New retinal genes have been identified and studied in the investigator's laboratory in order to identify etiologies for hereditary blinding retinal diseases, to study how these genes cause disease, and to use this information to find the best treatment or cure for them. To date, it has been demonstrated that: (1) a patient with late-onset cone-rod dystrophy has a nonsense codon mutation in HRG4, a photoreceptor gene identified in the investigator's laboratory; (2) a transgenic mouse model carrying the same mutation as the patient showed an ERG abnormality, consistent with a problem in neurotransmission at the photoreceptor synapse and late-onset retinal degeneration; (3) HRG4 is present in the rod and cone photoreceptor synapses, making it the first synaptic protein implicated in retinal degeneration; and (4) HRG4 is homologous to UNC119, a mutated protein in C. elegans with problems of coordination, feeding, and chemosensation. For continuation of the HRG4 study, 4 aims are proposed.
Specific aim 1 will test the hypothesis that HRG4 plays a significant role in the synaptic vesicle cycle which forms the basis of synaptic neurotransmission. The status of synaptic vesicle cycle proteins and their interactions will be compared in the transgenic model versus normal mice.
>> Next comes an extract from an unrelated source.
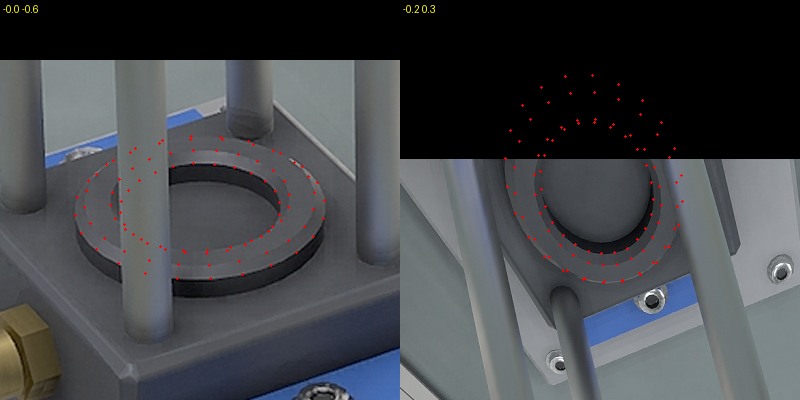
Aim 2 is to determine the identity of the partner or target protein with which HRG4 interacts in order to elucidate the function of HRG4. Direct binding assays, co-immunoprecipitation experiments using the recombinant HRG4, and the yeast two-hybrid strategy will be used.
Aim 3 is to construct an HRG4 gene-targeted (knock-out) mouse model and to study the effect of null expression of this gene on the phenotype and mechanism of genesis of the phenotype. The goals of this aim are to (i) investigate the function and pathogenic mechanism of HRG4 and (ii) to obtain an animal model in which structure-function studies of HRG4 can be carried out by transgene expression against a clean background, and which ultimately can be used to investigate the mechanism and the treatment of retinal degeneration.
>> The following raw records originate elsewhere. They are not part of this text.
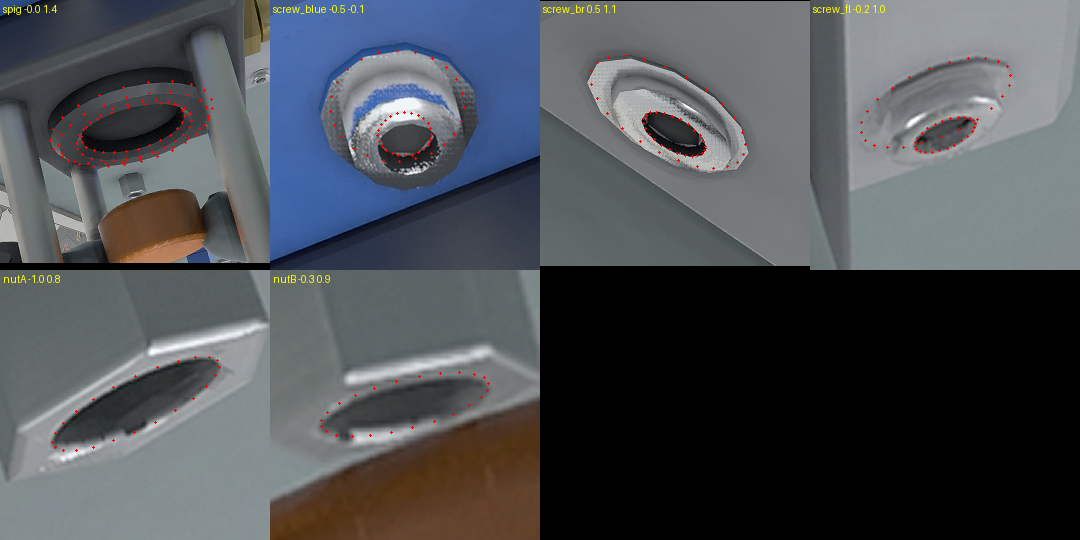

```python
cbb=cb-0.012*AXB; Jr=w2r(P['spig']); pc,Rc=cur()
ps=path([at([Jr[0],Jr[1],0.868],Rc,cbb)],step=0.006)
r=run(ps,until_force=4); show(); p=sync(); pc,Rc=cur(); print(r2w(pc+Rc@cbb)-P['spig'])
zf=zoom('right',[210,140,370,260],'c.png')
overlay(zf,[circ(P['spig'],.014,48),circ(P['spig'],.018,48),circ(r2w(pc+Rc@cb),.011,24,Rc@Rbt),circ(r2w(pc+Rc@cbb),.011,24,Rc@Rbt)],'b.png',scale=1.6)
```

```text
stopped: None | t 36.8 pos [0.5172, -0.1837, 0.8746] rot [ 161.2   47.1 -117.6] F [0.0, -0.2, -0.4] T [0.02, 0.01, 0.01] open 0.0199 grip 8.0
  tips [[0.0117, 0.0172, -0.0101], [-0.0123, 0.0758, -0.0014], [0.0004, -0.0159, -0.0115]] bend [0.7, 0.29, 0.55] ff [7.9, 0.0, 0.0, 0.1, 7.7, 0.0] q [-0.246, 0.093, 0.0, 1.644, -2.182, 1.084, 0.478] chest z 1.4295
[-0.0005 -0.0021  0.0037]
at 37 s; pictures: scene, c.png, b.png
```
Aim 4 is to screen the HRG4 gene for mutations in patients with retinopathies by (a) searching for patients whose retinopathy has been mapped to 17q11 and screening them, if found; (b) searching for patients with neurofibromatosis mapping to 17q11.2 and retinopathy and screening them in order to determine the presence of a contiguous chromosome syndrome and the involvement of HRG4 in the retinopathy; (c) conducting rapid random mutational screening using denaturing gradient gel electrophoresis or heteroduplex analysis on unmapped cases of retinopathy; (d) investigating the possible interaction of mutations in HRG4 and other retinal degeneration genes by screening both; and (e) performing co-segregation analysis and screening of normal DNA for any mutations found in order to confirm the pathogenic relationship and establish the significance of HRG4 for retinal diseases.